After the final geometry was machined, extended eddy current testing was performed to ensure the rotor forging and the retaining ring were defect free. In addition, hardness measurements and high-resolution surface replicas were taken for microscopic analysis. The results confirmed that the strength and the microstructural properties (grain size and structure, precipitation size and density) showed no deviations from the original condition.
Based on the finite element calculations and the concluding microstructural analysis, the rotor could be re-qualified for a remaining lifetime of a further 2500 start-stops. Reassembly of the rotor, balancing, and electrical and mechanical tests concluded the repair work.
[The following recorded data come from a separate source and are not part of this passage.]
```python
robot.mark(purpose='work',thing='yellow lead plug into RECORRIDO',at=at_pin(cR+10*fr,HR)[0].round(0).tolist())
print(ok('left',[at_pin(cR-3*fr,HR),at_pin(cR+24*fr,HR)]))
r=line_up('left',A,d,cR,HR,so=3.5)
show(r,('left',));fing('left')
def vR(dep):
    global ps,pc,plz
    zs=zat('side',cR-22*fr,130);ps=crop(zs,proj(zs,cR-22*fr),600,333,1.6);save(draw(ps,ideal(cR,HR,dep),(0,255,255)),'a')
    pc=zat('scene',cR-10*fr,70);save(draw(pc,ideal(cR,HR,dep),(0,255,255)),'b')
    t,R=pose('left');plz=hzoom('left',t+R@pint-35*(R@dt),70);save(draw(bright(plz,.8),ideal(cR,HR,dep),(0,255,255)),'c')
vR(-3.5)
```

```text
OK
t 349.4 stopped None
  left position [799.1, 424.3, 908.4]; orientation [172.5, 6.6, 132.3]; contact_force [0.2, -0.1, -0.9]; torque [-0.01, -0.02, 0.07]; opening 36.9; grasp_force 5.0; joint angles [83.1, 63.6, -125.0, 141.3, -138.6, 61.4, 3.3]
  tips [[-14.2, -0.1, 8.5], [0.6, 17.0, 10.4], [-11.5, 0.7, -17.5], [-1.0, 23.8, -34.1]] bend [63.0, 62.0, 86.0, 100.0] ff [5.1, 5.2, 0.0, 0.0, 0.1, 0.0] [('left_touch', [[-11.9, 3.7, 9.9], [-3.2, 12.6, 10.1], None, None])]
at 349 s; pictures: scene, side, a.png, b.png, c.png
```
The project began with the task of refurbishing a 39-year-old, 110-tonne generator rotor with a broken damper system, as well as other severe damage. The challenge of restoring continued unlimited operation quickly increased the difficulty of the task.
Taking into account these demanding conditions, E.ON placed the complete project with Sensoplan because of their well-known high-tech engineering and manufacturing services for turbo machines.
At the workshop, the project was executed in three major steps:
- Identification of the cause of the rotor defects and of the rotor vibrations: 14 broken damper fingers were detected. The imposed damper current bypassed the broken fingers by creating electrical arcs, leading to the melting of copper and steel at several locations. These hot-spots in the pole zone produced bending moments acting on the rotor, causing unbalanced conditions. The damper current and the hot-spot temperatures are functions of the generator load: the higher the load, the higher the vibration level. It was precisely this behaviour that was observed during plant operation.
- Analysis of the damaged zones through non-destructive testing and the taking of surface replicas for microstructural analysis, resulting in the proposal that the rotor could be repaired within the given time limit, despite considerable additional repair requirements and the fact that the field winding had to remain in place.
- Re-design of areas with identified stress raisers, by using the finite element calculation method, until all stresses were below allowable limits. The rotor forging and the retaining ring were eddy current and hardness tested.
Despite finding considerable further damage that required a great deal of additional work, the rotor was completed by the originally scheduled date with the help of modern fabrication and analysis methods. The rotor is now back in operation and has been running for several thousand hours at a drastically lowered vibration level and without operational limitations.
This project demonstrates that even old units with severe damage can be completely refurbished at an attractive price and within a set time frame.
The author would like to thank Clemens Mecking of E.ON Kraftwerke GmbH and Ralf Bomba, E.ON Engineering GmbH for their valuable contribution to the article.